The Story of 2020, Pt. 2: Living Through History

Ok so I can finally now say - we made it through 2020! 

*collective sigh of relief*

One thing that was for certain in 2020 was a palpable sense of living through history. Sometimes we don't know that we are living through a historical event - it can be difficult to see how all of the disparate pieces are coming together to create a tipping point.

But in 2020, we knew this was history right here. First the global pandemic of COVID-19 and its unprecedented impact; for when last did a disease or war or natural disaster or crisis bring the whole global economy to almost a standstill? More than half a century ago.

Second was the visceral racial reckoning in the United States and around the world, sparked by the killing of George Floyd.

I have a slightly different take on this story which I've only seen in a handful of other places. 

On the one hand as we watched the protests unfold on television and unfold and unfold and keep momentum for such a prolonged period, it felt very, very clear that this was a historical moment.

But on the other hand, as I watched the protests unfold and unfold, it seemed clear to me that something was different about this moment and that it was part of a continuum. 

And it was this -  there were so many white people.

Even in a year where 'Karen' has become an ominous part of the lexicon (fun fact: all of the four Karens I know are black women), I was struck by the sheer numbers of white people and especially young white women out on the front lines protesting. In some of the whitest big cities in the USA, like Portland, protests roiled on and on.

I'm used to seeing black people and especially black women who look like me, out on the front lines. We have to be. It's our lives and our children's and husbands' lives on the line. 
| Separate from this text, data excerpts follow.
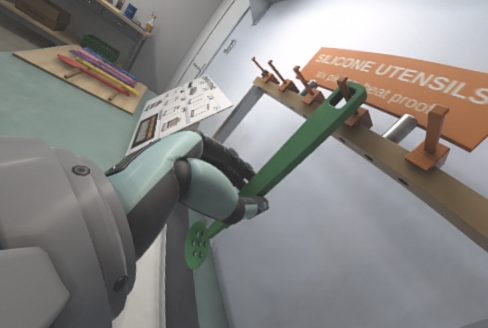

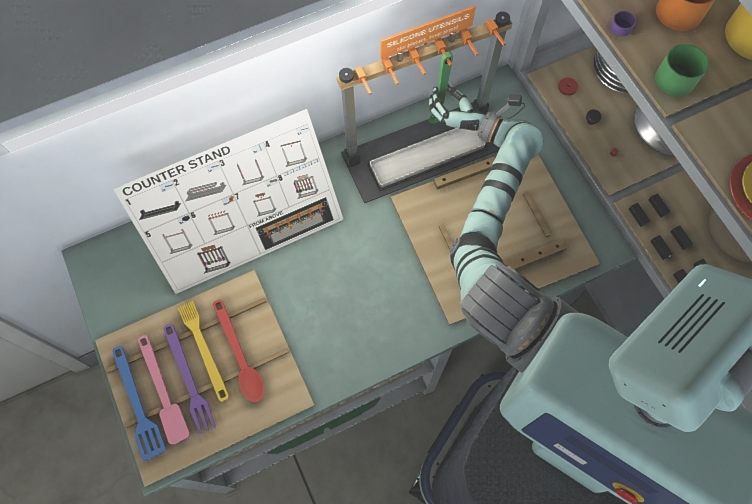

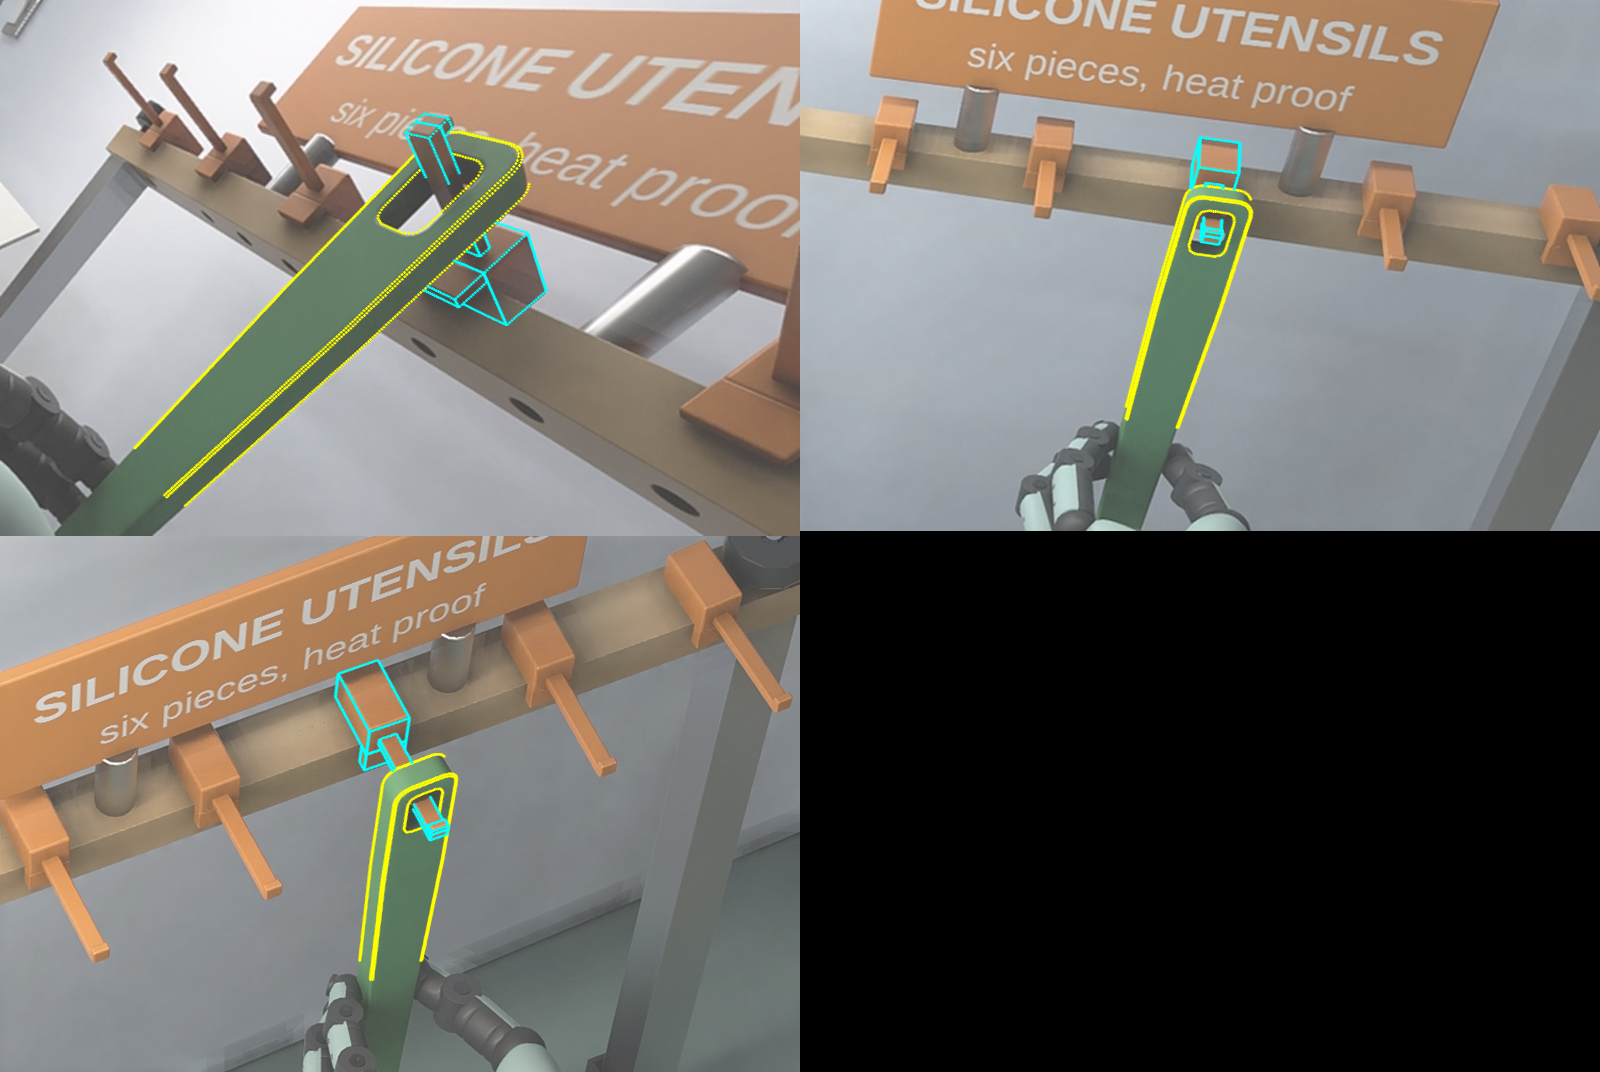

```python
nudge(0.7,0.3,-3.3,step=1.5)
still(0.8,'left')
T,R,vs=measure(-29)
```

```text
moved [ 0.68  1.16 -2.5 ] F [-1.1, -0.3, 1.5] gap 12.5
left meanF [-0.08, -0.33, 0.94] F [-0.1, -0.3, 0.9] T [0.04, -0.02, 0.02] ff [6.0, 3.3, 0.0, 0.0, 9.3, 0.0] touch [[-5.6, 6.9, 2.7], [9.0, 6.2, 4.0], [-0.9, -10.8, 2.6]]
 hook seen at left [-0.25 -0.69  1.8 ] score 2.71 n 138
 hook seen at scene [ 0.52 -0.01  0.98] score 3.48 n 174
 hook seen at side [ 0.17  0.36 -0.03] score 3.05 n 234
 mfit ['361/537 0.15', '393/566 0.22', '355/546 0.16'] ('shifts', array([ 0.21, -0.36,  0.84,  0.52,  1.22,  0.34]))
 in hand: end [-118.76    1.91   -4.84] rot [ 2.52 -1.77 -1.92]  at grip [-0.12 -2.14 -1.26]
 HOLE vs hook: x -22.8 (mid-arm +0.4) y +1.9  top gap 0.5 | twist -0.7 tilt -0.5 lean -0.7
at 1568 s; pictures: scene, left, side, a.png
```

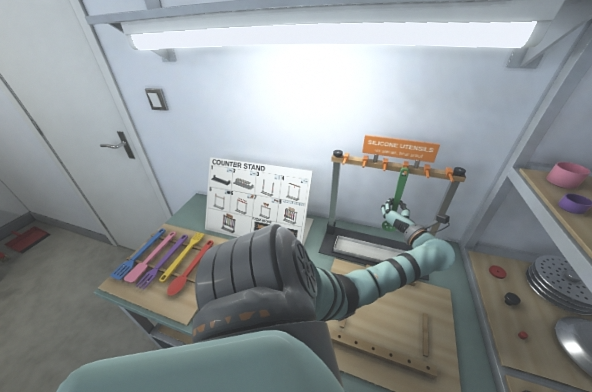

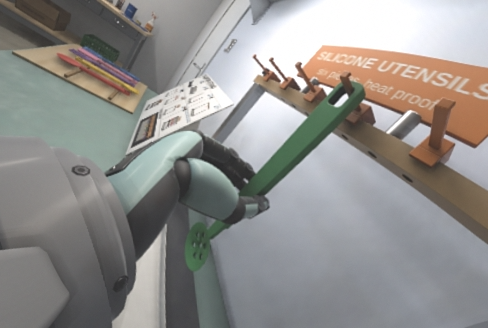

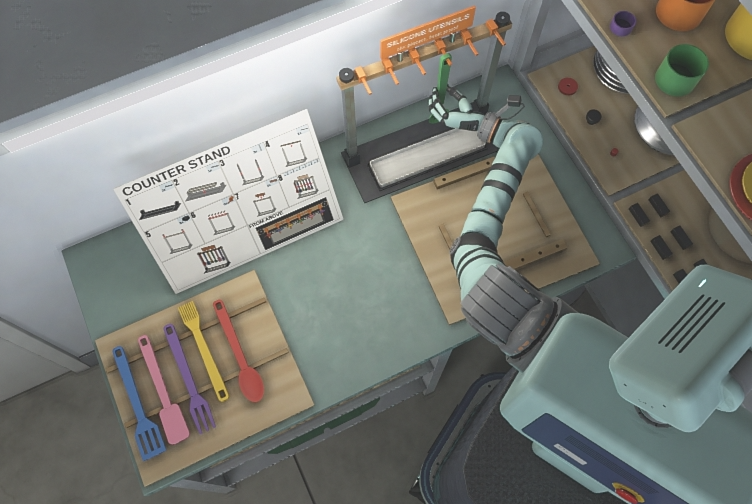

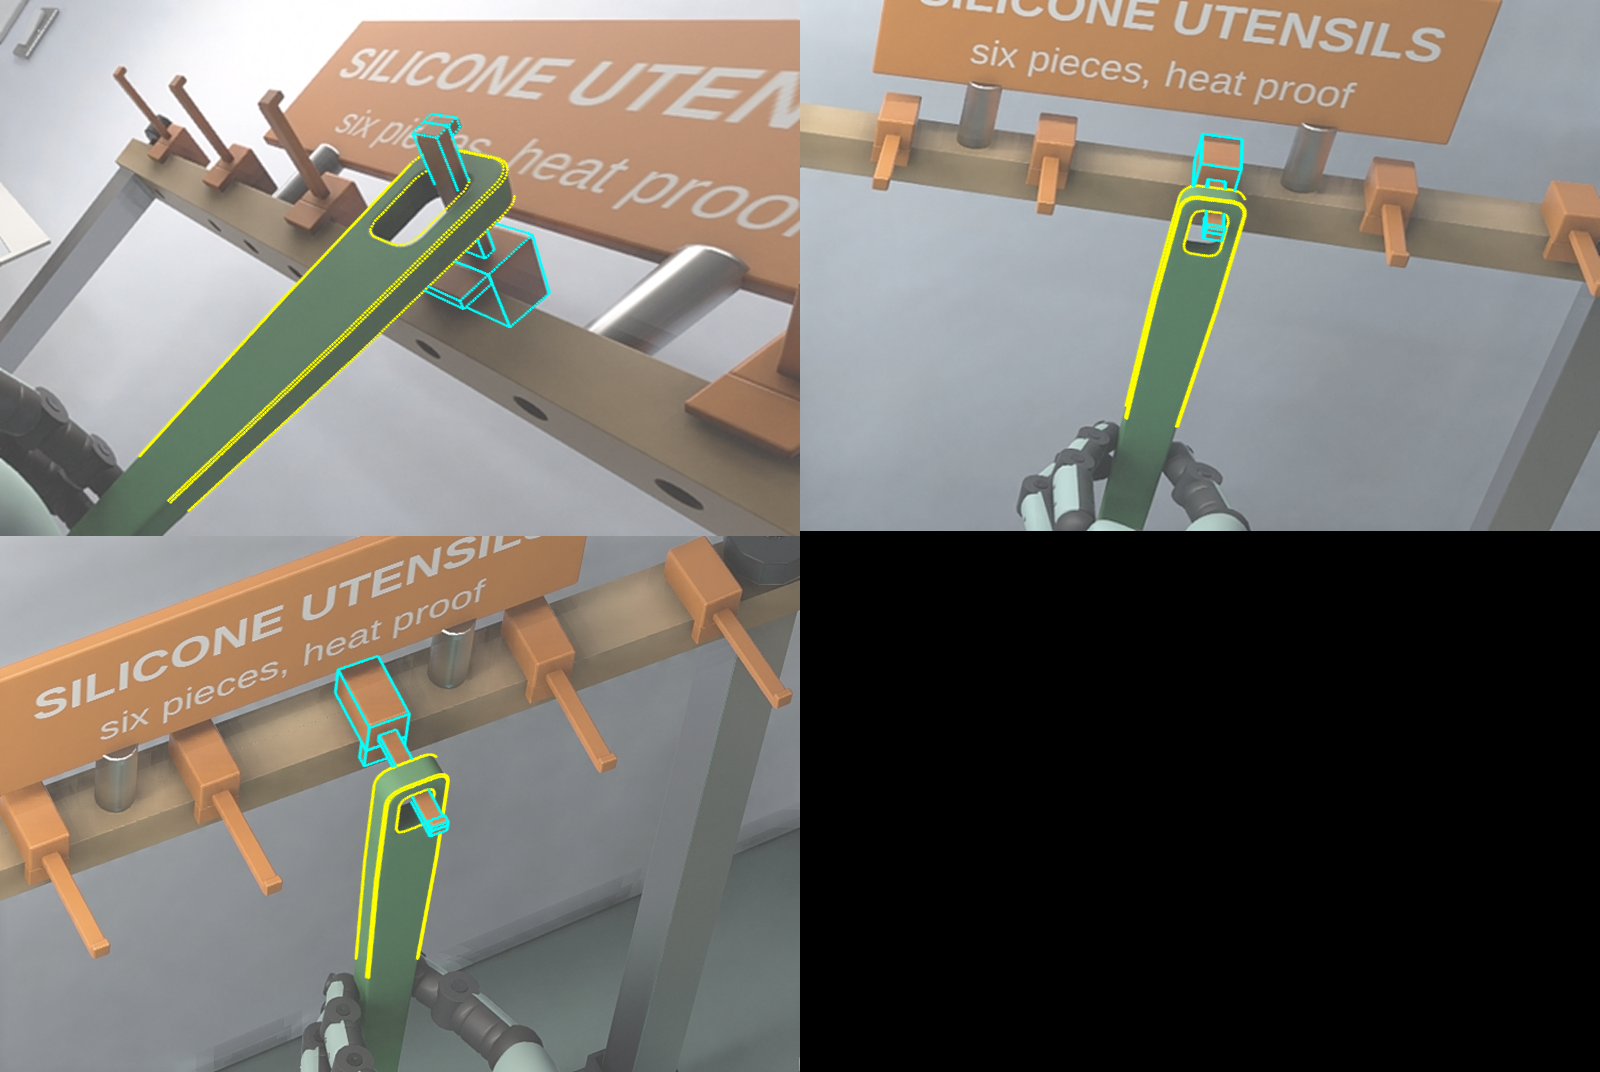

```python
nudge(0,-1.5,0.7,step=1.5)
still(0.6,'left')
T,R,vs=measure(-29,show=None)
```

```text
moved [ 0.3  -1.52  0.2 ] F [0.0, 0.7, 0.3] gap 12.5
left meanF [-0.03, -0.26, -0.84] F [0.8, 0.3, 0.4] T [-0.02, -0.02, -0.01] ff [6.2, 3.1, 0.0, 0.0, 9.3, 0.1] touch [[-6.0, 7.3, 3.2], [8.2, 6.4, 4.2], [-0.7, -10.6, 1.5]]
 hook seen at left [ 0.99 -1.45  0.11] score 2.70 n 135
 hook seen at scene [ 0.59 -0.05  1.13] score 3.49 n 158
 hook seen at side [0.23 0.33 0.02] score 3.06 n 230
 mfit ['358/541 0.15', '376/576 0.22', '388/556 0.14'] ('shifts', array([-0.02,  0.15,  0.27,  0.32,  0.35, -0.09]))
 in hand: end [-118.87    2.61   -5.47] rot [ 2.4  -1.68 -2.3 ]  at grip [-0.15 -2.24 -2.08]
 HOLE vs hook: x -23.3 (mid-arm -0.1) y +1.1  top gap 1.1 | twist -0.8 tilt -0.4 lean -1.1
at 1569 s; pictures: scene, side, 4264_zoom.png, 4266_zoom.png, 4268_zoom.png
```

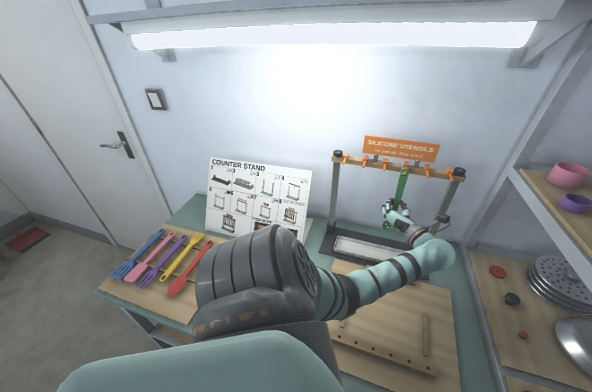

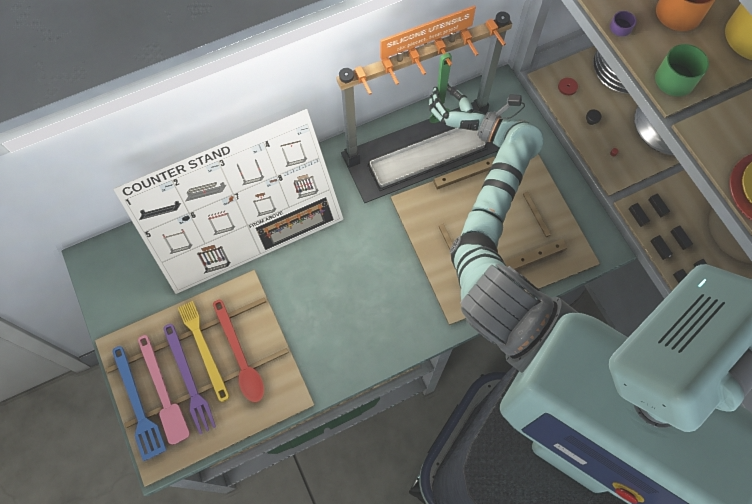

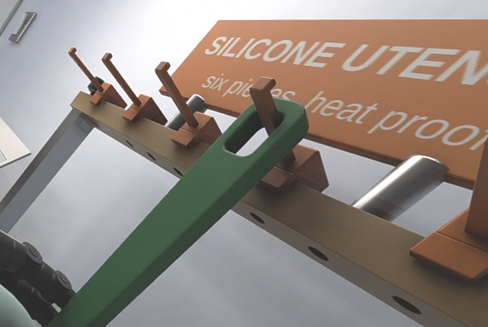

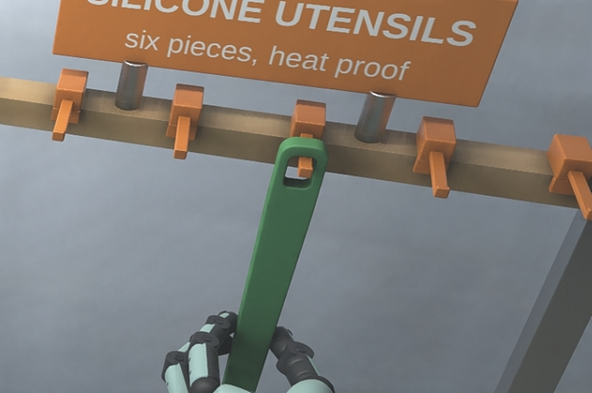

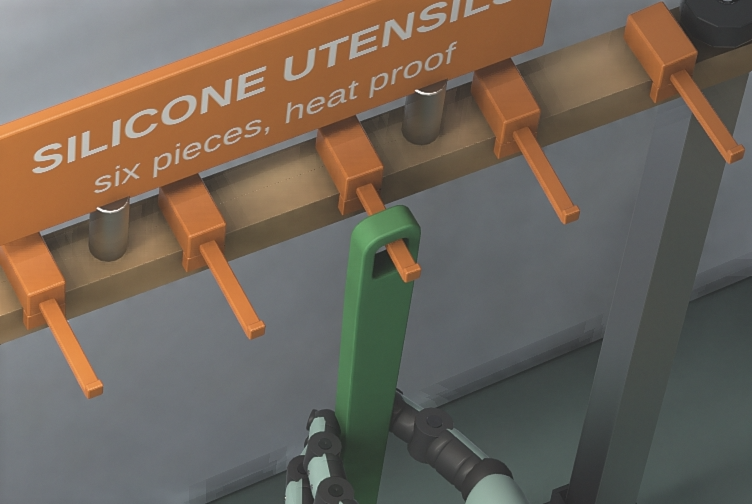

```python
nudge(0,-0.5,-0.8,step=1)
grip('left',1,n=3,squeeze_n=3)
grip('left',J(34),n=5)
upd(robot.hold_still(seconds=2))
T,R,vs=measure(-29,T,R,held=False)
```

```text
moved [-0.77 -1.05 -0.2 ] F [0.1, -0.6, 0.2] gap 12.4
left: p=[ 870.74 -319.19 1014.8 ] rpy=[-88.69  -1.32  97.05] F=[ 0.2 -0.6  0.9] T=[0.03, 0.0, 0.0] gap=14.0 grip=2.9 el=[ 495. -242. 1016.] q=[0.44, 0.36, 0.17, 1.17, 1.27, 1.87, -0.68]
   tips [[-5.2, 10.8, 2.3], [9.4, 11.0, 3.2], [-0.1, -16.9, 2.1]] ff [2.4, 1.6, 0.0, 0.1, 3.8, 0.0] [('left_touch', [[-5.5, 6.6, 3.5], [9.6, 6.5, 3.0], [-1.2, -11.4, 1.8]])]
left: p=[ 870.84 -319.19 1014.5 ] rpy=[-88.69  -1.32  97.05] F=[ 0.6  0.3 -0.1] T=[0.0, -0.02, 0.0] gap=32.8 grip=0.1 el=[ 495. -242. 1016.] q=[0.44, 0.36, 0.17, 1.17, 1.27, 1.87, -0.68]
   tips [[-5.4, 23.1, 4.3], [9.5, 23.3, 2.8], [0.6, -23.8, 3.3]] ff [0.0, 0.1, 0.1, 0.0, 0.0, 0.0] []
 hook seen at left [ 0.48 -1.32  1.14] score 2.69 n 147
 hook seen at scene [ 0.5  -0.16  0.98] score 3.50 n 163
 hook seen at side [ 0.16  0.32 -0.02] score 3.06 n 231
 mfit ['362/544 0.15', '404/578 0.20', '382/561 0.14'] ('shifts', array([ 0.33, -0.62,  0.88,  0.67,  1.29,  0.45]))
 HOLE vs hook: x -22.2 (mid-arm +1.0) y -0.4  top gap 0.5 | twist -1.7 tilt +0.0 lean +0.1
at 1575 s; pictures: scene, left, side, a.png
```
But this moment was different. 

Young women, some pink-haired, pierced and tattooed but more often than not, brown-haired and average looking, literally flinging themselves between the police and black protestors, taking rubber bullets and tear gas unflinchingly.

I remember at one point about a week into the protests, watching CNN reporting live from heated protests in Los Angeles and being taken aback. 

'These girls 'bout it...where did these white girls come from?' I asked my husband, stunned.

I'm not the only one who noticed. My (and everyone's) new old favourite podcast, NPR's Code Switch summed it up in a brilliant episode 'Why Now, White People?'

I don't think they came out of nowhere and all at once. Rather, I think we are in the midst of a New Civil Rights Movement and all of the events of the last near-decade, and all of the work of activists built to this moment where awareness and calls for allyship culminated in a feeling that action had to be taken and not just by black people.

The Washington Post and Boston Globe have good pieces on this while the always excellent Guardian dubbed the Black Lives Matter movement a new civil rights movement as far back as 2015.

Thus, just as the Civil Rights Movement of the 60s is now seen to have started in the 1950s with 1954's Brown v. The Board of Education, so too is this moment part of a movement going back to the tragic killing of Trayvon Martin in 2012.

I think when we tell the story of 2020 and its racial justice protests, we will see it as a significant flashpoint in the movement, but it is not the beginning, nor is it the end. I also feel like viewing the story of the racial justice events of this year in this way could be helpful to us in those moments where we feel like things aren't moving or are moving too slowly. Those moments can be discouraging but we have the example of other movements to help us understand that sometimes we need to step back to see that what we may think is the whole story, is really a chapter.